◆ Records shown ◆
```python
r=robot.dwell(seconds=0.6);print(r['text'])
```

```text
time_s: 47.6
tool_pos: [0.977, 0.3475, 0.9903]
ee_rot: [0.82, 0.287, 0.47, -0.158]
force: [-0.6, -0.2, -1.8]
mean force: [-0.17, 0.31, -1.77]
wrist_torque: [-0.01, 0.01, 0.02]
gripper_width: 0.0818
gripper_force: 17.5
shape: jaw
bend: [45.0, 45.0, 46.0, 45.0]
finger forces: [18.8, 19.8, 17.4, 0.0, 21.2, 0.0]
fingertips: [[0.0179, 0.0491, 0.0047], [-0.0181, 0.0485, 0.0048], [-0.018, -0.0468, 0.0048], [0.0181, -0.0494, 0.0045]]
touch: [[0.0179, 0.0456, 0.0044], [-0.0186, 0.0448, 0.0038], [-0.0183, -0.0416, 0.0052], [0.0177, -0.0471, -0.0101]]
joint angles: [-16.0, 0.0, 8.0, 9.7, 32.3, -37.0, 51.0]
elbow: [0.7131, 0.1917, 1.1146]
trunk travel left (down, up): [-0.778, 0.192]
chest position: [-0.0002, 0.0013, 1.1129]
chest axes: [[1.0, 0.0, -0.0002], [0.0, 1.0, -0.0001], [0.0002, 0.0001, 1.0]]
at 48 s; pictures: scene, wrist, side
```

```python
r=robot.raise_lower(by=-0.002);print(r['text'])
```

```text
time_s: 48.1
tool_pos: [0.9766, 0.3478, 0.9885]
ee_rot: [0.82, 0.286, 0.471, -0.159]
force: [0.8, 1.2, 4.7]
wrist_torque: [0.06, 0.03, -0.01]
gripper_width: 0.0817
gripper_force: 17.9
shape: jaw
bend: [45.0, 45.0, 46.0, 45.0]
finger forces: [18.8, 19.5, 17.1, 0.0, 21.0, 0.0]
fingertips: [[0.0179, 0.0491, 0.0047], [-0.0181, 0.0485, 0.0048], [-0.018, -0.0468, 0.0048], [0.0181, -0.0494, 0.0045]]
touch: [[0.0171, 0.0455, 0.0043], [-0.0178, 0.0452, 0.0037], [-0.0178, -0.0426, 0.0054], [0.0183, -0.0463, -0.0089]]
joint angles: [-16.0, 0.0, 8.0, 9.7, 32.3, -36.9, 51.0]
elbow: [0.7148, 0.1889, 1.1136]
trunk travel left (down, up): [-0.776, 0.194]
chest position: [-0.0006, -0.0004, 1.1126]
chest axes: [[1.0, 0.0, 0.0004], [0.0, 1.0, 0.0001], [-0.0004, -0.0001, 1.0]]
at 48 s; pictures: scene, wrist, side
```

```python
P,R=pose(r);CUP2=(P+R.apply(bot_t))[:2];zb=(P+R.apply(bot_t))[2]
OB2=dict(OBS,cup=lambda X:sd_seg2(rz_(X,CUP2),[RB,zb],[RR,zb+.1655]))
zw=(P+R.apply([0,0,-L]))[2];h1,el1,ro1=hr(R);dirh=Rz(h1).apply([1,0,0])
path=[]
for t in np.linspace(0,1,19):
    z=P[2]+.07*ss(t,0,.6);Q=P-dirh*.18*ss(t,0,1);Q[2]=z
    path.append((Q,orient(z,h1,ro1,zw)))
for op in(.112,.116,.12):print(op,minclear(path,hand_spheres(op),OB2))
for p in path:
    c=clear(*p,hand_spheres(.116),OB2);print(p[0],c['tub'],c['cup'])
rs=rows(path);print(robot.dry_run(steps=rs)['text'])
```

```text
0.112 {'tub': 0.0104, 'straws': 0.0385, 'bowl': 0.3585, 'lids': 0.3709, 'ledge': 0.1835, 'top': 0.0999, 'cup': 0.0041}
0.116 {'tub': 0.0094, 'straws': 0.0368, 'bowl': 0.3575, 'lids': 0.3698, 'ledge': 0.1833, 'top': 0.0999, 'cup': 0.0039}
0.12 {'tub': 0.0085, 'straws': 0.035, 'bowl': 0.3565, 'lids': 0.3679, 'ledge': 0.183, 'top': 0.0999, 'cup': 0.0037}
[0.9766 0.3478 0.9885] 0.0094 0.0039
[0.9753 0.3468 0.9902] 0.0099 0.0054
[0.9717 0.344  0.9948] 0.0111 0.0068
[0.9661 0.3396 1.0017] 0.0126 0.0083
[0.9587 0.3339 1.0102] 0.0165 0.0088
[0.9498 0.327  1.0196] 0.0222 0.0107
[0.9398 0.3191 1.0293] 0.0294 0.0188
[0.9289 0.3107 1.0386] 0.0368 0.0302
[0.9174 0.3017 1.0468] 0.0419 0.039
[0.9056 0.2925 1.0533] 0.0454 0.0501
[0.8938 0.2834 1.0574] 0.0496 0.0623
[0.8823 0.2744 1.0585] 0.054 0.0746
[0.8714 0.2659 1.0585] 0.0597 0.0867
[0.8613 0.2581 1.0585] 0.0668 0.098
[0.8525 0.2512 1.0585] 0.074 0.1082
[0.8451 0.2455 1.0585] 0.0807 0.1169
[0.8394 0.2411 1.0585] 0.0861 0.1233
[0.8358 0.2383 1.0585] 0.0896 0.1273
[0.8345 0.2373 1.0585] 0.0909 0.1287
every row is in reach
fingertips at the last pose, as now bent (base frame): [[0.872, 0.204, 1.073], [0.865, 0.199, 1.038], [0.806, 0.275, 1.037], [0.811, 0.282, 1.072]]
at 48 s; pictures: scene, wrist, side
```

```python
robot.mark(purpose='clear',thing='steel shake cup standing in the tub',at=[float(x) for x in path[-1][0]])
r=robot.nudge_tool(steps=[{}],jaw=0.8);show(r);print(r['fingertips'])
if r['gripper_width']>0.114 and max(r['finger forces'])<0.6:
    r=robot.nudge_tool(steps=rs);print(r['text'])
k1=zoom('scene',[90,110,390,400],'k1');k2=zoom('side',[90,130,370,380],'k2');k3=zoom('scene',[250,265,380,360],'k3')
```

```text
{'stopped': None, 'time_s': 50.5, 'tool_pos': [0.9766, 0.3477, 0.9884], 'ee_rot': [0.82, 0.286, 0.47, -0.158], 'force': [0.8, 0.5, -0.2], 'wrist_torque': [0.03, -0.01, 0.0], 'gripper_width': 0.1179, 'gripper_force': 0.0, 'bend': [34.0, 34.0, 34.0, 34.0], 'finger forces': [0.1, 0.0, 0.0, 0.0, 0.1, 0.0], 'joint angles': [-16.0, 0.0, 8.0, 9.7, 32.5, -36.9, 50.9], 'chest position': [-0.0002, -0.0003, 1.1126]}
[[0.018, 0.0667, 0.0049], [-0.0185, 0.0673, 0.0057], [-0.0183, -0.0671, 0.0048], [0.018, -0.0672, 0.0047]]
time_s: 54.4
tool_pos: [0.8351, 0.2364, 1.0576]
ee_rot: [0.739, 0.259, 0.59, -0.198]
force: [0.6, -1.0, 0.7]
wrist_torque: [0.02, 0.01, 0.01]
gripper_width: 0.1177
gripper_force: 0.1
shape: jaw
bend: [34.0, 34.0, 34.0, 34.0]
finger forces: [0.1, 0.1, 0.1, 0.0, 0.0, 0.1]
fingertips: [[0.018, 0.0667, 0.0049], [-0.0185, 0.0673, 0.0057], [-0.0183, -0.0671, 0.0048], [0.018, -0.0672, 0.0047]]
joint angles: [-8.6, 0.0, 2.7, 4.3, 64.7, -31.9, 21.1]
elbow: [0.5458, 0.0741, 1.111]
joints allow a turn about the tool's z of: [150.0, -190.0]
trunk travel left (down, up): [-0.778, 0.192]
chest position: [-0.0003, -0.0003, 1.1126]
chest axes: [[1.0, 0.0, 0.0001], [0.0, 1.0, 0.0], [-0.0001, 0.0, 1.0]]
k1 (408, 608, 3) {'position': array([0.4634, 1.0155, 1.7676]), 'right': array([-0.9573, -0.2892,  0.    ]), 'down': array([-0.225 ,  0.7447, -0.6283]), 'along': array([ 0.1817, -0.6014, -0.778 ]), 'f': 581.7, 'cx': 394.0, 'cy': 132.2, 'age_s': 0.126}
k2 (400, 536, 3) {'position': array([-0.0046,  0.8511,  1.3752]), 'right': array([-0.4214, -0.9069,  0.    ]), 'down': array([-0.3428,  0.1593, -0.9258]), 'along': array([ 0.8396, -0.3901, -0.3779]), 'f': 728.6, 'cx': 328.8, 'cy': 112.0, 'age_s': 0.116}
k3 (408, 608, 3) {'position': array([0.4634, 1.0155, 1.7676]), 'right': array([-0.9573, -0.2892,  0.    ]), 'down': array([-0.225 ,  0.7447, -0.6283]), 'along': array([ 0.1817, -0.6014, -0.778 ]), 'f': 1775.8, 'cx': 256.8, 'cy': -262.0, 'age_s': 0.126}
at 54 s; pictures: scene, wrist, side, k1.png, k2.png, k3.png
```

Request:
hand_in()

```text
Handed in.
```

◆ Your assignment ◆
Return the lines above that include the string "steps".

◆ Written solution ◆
rs=rows(path);print(robot.dry_run(steps=rs)['text'])
r=robot.nudge_tool(steps=[{}],jaw=0.8);show(r);print(r['fingertips'])
    r=robot.nudge_tool(steps=rs);print(r['text'])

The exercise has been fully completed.